Udara pagi ini begitu segar. Jalanan yang ku lalui lengang. Aku sedang ada di perjalanan menuju kantor menggunakan sepeda motor idamanku ditemani tas gendong yang ku beli sebelum supermarket itu kebakaran. Nasib memang tidak ada yang tahu. Roda kehidupan sebegitu nyamannya berputar melintasi apa saja yang dilaluinya. Sama sepertimu, aku juga pernah merasakan apa yang kau rasakan. Meskipun berbeda, tapi aku katakan kita ini sekisah, senasib, seperjuangan.

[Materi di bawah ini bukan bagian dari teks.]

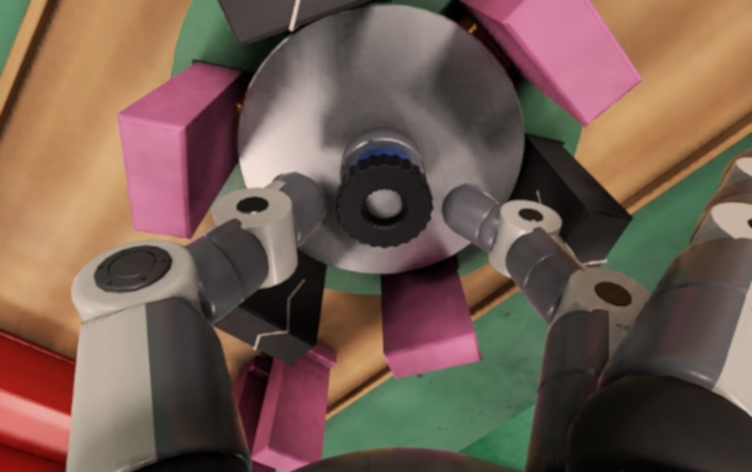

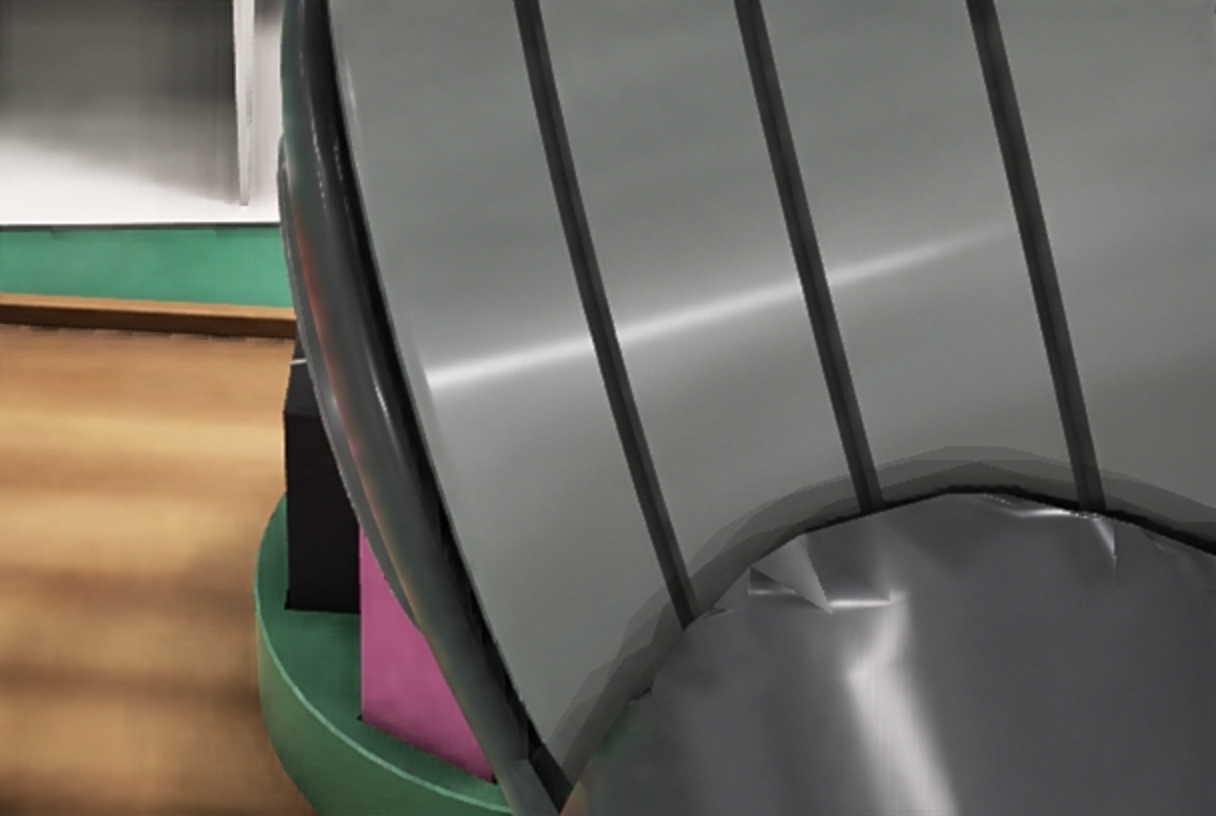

Motor yang ku kendarai ku pacu dengan kecepatan sedang. Aku tidak ingin cepat sampai kantor. Tapi aku juga tidak ingin berlama-lama di jalanan. Aku hanya ingin menikmati apa saja yang sedang membersamaiku. Motor yang setengah tahun lagi akan lunas, tas gendong yang agak memberatkan, pakaian kantor yang bebas di hari minggu, jalanan yang lengang, udara pagi yang sejuk, hamparan padi yang mulai menguning, bunga yang sedang bermekaran, langit yang membiru, dan rasa syukur dan juga harapan baru yang tak henti ku rapalkan sejak kedua mataku kembali terbuka seiusai menikmati tidur nyenyakku malam tadi. Hari ini aku akan melalui banyak hal yang membahagiakan. Ini harapanku hari ini. Hehe
Tapi di tengah-tengah perjalanan aku teringat dialog singkatku bersama seseorang yang belakangan ini sering ku sapa dengan sebutan "Tante". Dia perempuan, seumuran denganku, cantik, tapi agak apa seh. Aku susah mendiskripsikan tentangnya. Jadi aku cukupkan saja ya.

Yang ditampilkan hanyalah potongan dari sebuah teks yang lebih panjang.